29 Nov
Major veterinary group, which funded the analysis, has now outlined plans for a new project that it hopes will ultimately make practices safer.
A vet and academic has warned of a “drastic need” for reform to the sector’s attitude towards workplace injuries amid fears some harms are being downplayed as “everyday norms”.
A newly published study has urged practice leaders to be highly cautious about their own injury statistics because of a “wide-ranging perception of risk” around the issue.
A major veterinary group, which funded the analysis, has now outlined plans for a new project that it hopes will ultimately make practices safer.
But research leader John Tulloch, a veterinary public health lecturer at the University of Liverpool, described the findings of the latest paper, published in the journal Occupational Medicine, as both “startling and complex”.
He added: “They highlight a profession in drastic need of change in culture and personal attitudes, with respect to injury prevention and mitigation.”
The warning is based on a survey that ran from December 2022 until March last year, in which 740 participants submitted complete responses across a range of practice roles.
Although overall 38% said there were no injuries they would not report to an employer, the figures for specific role groups ranged from just 19% among both equine and production animal vets to 64% for workers in administrative roles.

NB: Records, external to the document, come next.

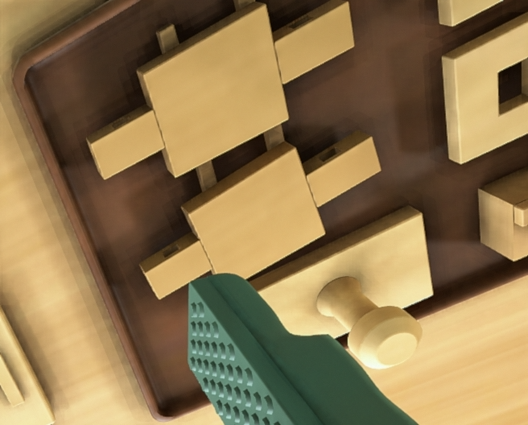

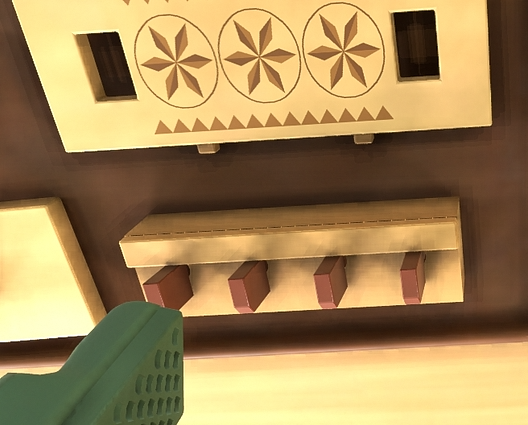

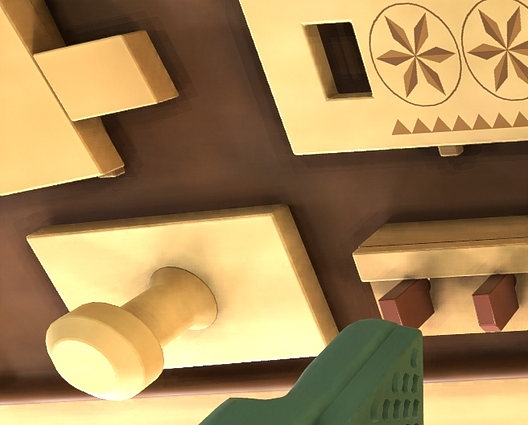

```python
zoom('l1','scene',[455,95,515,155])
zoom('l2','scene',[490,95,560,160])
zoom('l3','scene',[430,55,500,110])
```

However, more than one-quarter of all vets (26%), compared to 18% of all participants, said they would not report injuries they considered to be minor – a figure that rose to 31% among production animal vets and 43% for equine clinicians.

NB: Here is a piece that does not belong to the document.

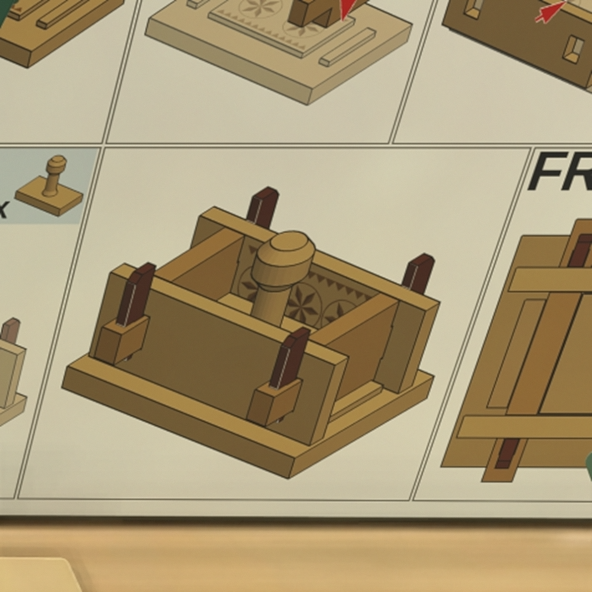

The researchers said the results showed veterinary work-related injury was a “complex and nuanced concept” based on varying cultures of risk and injury expectation within different areas of practice work.

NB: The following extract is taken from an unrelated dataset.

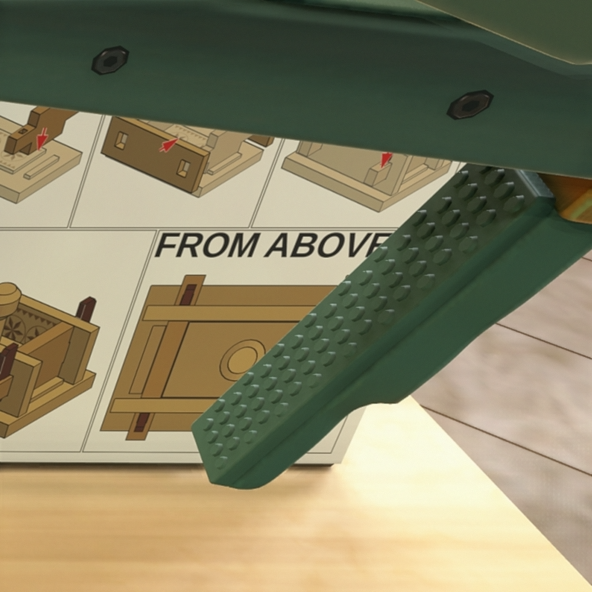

They particularly highlighted a tendency for needlestick injuries to go unreported because they were perceived as minor, self-attributed and not a cause of lasting pain as “concerning”.
The paper added: “Fostering a work culture that supports ‘ownership’ of an injury at a local level is most likely to be successful in creating meaningful change in attitude and behaviour.”
The research was funded through a grant of nearly £75,000 from the CVS Group’s Clinical Research Awards programme, with the survey distributed to UK staff.
The group plans to use the results to develop a range of educational tools, which it expects to be ready by next summer, intended to help facilitate behavioural change through an increased focus on injury awareness and prevention.
Current RCVS day one competences include a requirement for vets to know both their own and their employer’s responsibilities in areas including health and safety legislation.
The BVA’s policy position on good veterinary workplaces also encourages practices to “promote a culture of active engagement with health and safety matters, support good practice and challenge unsafe practices”.
But despite those requirements and initiatives, Dr Tulloch said injuries in veterinary practice were “often avoidable”.
CVS clinical research director Imogen Schofield added: “Using these findings, we will be able to develop and strengthen injury prevention measures through safety policy, education, and training.
“We anticipate that this project will result in safer workplaces within the wider veterinary community and, indirectly, in improved animal treatment through a fitter, healthier and safer profession.”